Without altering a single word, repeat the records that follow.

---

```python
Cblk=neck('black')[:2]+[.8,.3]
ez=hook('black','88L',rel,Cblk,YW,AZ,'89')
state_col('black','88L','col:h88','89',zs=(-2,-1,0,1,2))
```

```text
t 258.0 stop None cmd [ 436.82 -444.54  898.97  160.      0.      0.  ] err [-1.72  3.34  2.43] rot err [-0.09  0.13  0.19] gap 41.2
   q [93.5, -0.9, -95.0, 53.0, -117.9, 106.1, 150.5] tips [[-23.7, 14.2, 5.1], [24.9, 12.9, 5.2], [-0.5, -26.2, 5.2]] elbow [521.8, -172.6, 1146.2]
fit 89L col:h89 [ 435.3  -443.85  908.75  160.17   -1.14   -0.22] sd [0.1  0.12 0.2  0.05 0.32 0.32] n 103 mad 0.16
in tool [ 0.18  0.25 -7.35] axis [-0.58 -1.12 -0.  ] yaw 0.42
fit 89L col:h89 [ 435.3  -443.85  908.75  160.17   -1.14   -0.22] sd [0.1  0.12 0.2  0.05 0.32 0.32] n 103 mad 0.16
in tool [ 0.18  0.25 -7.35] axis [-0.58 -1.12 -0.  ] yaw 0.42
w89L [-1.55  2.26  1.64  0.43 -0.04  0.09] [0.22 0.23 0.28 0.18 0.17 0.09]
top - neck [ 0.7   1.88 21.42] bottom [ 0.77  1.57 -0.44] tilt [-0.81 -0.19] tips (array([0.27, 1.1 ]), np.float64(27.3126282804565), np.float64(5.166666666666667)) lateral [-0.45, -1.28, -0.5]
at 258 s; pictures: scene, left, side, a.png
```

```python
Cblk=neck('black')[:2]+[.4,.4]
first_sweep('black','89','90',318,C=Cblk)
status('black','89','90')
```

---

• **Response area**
```python
Cblk=neck('black')[:2]+[.8,.3]
ez=hook('black','88L',rel,Cblk,YW,AZ,'89')
state_col('black','88L','col:h88','89',zs=(-2,-1,0,1,2))
```

```text
t 258.0 stop None cmd [ 436.82 -444.54  898.97  160.      0.      0.  ] err [-1.72  3.34  2.43] rot err [-0.09  0.13  0.19] gap 41.2
   q [93.5, -0.9, -95.0, 53.0, -117.9, 106.1, 150.5] tips [[-23.7, 14.2, 5.1], [24.9, 12.9, 5.2], [-0.5, -26.2, 5.2]] elbow [521.8, -172.6, 1146.2]
fit 89L col:h89 [ 435.3  -443.85  908.75  160.17   -1.14   -0.22] sd [0.1  0.12 0.2  0.05 0.32 0.32] n 103 mad 0.16
in tool [ 0.18  0.25 -7.35] axis [-0.58 -1.12 -0.  ] yaw 0.42
fit 89L col:h89 [ 435.3  -443.85  908.75  160.17   -1.14   -0.22] sd [0.1  0.12 0.2  0.05 0.32 0.32] n 103 mad 0.16
in tool [ 0.18  0.25 -7.35] axis [-0.58 -1.12 -0.  ] yaw 0.42
w89L [-1.55  2.26  1.64  0.43 -0.04  0.09] [0.22 0.23 0.28 0.18 0.17 0.09]
top - neck [ 0.7   1.88 21.42] bottom [ 0.77  1.57 -0.44] tilt [-0.81 -0.19] tips (array([0.27, 1.1 ]), np.float64(27.3126282804565), np.float64(5.166666666666667)) lateral [-0.45, -1.28, -0.5]
at 258 s; pictures: scene, left, side, a.png
```

```python
Cblk=neck('black')[:2]+[.4,.4]
first_sweep('black','89','90',318,C=Cblk)
status('black','89','90')
```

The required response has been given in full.